What about Fallout 4? Or the previously mentioned Until Dawn? Heck, I know they aren’t exactly the pinnacle of storytelling, but at the end of the day even the Call of Duty games have some pretty decent stories. And it has nothing to do with freedom, except maybe the triple-A tendency to leave openings for sequels. But it’s not like the sequel bug hasn’t hit the indie industry.

Let’s back it up a sec, why were even mad at larger corporations? Because they continue to make games that sell incredibly well? Oh no!

Spoiler alert people. Being successful and practicing a business model that makes money does not make you a soulless, money grubbing, monolithic entity. It makes you a business. No more and no less, and certainly not any worse than anybody else. I’m not sure at what point people lost sight of this, but literally the point of a business is to make money. For some reason that got demonized along the way and now we hate companies for not giving us their stuff for free.

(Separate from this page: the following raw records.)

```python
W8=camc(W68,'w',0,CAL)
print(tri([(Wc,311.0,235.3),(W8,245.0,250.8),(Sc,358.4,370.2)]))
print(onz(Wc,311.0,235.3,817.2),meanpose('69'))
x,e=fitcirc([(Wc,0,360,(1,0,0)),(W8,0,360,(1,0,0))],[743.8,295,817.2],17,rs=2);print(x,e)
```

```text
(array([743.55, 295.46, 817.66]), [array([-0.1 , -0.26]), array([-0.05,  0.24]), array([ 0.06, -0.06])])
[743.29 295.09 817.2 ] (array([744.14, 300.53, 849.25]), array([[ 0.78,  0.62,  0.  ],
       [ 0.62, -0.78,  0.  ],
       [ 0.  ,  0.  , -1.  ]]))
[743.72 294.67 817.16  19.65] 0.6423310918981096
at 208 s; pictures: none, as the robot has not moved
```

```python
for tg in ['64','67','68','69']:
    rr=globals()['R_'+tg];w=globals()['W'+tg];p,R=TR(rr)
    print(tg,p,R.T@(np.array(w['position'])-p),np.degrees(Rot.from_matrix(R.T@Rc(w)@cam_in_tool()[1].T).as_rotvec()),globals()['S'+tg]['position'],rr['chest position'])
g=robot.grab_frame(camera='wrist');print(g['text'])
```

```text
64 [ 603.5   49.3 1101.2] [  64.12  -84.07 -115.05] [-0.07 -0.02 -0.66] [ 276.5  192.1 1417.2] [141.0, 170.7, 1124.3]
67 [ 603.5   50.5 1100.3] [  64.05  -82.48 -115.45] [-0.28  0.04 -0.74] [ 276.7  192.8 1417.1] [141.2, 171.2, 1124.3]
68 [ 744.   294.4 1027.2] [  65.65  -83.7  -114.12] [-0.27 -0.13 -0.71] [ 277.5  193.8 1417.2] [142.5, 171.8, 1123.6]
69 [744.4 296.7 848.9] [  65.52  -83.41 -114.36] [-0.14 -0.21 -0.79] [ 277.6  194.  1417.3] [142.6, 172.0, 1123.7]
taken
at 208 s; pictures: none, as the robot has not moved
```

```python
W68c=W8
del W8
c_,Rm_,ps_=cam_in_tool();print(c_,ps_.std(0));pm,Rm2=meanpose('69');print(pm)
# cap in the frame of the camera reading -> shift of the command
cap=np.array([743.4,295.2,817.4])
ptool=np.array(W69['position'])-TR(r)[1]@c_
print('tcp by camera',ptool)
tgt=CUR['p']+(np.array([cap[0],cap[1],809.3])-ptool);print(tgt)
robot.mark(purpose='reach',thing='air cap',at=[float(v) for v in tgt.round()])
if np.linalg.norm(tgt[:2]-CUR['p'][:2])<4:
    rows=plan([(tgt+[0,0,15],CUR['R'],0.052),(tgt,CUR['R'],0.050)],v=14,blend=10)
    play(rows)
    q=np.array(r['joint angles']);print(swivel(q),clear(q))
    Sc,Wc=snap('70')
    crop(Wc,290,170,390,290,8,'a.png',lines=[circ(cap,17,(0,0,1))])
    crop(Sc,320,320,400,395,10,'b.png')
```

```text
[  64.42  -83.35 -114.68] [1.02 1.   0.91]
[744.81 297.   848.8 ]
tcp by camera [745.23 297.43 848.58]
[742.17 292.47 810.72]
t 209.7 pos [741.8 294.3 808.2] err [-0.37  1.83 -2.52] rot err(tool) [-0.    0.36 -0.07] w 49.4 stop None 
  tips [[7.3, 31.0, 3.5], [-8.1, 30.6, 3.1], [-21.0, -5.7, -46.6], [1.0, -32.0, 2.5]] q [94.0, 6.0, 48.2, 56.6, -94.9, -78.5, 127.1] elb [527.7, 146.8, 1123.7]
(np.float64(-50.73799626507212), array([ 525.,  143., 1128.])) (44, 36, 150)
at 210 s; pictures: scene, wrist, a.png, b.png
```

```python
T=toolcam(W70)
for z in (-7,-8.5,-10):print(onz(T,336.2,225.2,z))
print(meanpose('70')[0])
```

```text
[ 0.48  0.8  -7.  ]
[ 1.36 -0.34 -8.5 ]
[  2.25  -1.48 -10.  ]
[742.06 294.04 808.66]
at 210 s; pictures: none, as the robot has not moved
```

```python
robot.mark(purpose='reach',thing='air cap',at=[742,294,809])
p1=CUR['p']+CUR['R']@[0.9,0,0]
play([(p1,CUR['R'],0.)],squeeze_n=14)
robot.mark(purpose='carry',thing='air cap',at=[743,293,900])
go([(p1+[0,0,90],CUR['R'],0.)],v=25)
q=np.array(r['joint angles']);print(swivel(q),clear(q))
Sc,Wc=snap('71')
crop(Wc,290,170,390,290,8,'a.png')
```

You know what’s the greatest reason you shouldn’t hate these companies and love indie companies? Because you don’t even want to. Look at the math. For all people claim that they hate the endless cycle of Madden’s and Call of Duty’s they still sell. Because you can say that you want new things and innovation, and to some extent you do. But not nearly as much as you think.

The simple truth is people like what’s out there, and they want more. Larger corporations, triple-A titles, they’re not going anywhere. Sure, lots of smaller game from indie developers sell well, but they also cost $10. That’s a pretty big factor in demand.

So stop yelling at EA and Activision because they offered you a product in exchange for money.